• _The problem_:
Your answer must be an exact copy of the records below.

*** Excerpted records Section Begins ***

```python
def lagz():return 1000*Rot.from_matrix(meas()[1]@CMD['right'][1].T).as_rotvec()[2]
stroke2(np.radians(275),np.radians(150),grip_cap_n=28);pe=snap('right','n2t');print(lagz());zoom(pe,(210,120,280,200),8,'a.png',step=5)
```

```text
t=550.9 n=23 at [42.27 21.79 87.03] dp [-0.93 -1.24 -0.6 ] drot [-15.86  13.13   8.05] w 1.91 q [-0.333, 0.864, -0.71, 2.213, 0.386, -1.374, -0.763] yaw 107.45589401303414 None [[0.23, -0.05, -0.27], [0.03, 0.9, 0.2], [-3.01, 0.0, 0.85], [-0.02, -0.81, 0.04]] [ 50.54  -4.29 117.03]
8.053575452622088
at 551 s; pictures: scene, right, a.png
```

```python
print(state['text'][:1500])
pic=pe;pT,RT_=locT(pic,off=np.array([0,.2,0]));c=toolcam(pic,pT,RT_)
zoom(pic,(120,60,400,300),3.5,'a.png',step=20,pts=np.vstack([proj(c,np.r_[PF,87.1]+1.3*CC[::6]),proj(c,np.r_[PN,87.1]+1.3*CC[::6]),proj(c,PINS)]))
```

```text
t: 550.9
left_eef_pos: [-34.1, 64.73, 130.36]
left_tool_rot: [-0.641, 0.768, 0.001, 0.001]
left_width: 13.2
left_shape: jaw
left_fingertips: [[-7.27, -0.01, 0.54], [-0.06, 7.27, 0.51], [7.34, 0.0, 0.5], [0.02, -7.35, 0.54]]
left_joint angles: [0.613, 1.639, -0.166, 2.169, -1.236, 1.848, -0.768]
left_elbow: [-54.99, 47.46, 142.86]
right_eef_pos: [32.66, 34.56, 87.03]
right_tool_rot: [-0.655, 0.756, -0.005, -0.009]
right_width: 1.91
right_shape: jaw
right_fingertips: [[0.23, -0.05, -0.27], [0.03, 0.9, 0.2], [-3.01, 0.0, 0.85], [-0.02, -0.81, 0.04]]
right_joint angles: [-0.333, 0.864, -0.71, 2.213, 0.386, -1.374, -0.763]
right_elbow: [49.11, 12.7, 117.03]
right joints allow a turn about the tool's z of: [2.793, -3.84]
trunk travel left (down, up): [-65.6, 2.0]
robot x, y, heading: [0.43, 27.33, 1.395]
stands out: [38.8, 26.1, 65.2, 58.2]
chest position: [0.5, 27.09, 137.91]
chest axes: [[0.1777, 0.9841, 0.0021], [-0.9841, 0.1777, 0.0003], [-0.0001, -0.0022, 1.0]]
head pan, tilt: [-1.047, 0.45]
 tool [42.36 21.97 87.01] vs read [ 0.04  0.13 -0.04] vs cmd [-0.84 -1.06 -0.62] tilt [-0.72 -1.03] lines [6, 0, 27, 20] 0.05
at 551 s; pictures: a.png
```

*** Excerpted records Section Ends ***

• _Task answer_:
```python
def lagz():return 1000*Rot.from_matrix(meas()[1]@CMD['right'][1].T).as_rotvec()[2]
stroke2(np.radians(275),np.radians(150),grip_cap_n=28);pe=snap('right','n2t');print(lagz());zoom(pe,(210,120,280,200),8,'a.png',step=5)
```

```text
t=550.9 n=23 at [42.27 21.79 87.03] dp [-0.93 -1.24 -0.6 ] drot [-15.86  13.13   8.05] w 1.91 q [-0.333, 0.864, -0.71, 2.213, 0.386, -1.374, -0.763] yaw 107.45589401303414 None [[0.23, -0.05, -0.27], [0.03, 0.9, 0.2], [-3.01, 0.0, 0.85], [-0.02, -0.81, 0.04]] [ 50.54  -4.29 117.03]
8.053575452622088
at 551 s; pictures: scene, right, a.png
```

```python
print(state['text'][:1500])
pic=pe;pT,RT_=locT(pic,off=np.array([0,.2,0]));c=toolcam(pic,pT,RT_)
zoom(pic,(120,60,400,300),3.5,'a.png',step=20,pts=np.vstack([proj(c,np.r_[PF,87.1]+1.3*CC[::6]),proj(c,np.r_[PN,87.1]+1.3*CC[::6]),proj(c,PINS)]))
```

```text
t: 550.9
left_eef_pos: [-34.1, 64.73, 130.36]
left_tool_rot: [-0.641, 0.768, 0.001, 0.001]
left_width: 13.2
left_shape: jaw
left_fingertips: [[-7.27, -0.01, 0.54], [-0.06, 7.27, 0.51], [7.34, 0.0, 0.5], [0.02, -7.35, 0.54]]
left_joint angles: [0.613, 1.639, -0.166, 2.169, -1.236, 1.848, -0.768]
left_elbow: [-54.99, 47.46, 142.86]
right_eef_pos: [32.66, 34.56, 87.03]
right_tool_rot: [-0.655, 0.756, -0.005, -0.009]
right_width: 1.91
right_shape: jaw
right_fingertips: [[0.23, -0.05, -0.27], [0.03, 0.9, 0.2], [-3.01, 0.0, 0.85], [-0.02, -0.81, 0.04]]
right_joint angles: [-0.333, 0.864, -0.71, 2.213, 0.386, -1.374, -0.763]
right_elbow: [49.11, 12.7, 117.03]
right joints allow a turn about the tool's z of: [2.793, -3.84]
trunk travel left (down, up): [-65.6, 2.0]
robot x, y, heading: [0.43, 27.33, 1.395]
stands out: [38.8, 26.1, 65.2, 58.2]
chest position: [0.5, 27.09, 137.91]
chest axes: [[0.1777, 0.9841, 0.0021], [-0.9841, 0.1777, 0.0003], [-0.0001, -0.0022, 1.0]]
head pan, tilt: [-1.047, 0.45]
 tool [42.36 21.97 87.01] vs read [ 0.04  0.13 -0.04] vs cmd [-0.84 -1.06 -0.62] tilt [-0.72 -1.03] lines [6, 0, 27, 20] 0.05
at 551 s; pictures: a.png
```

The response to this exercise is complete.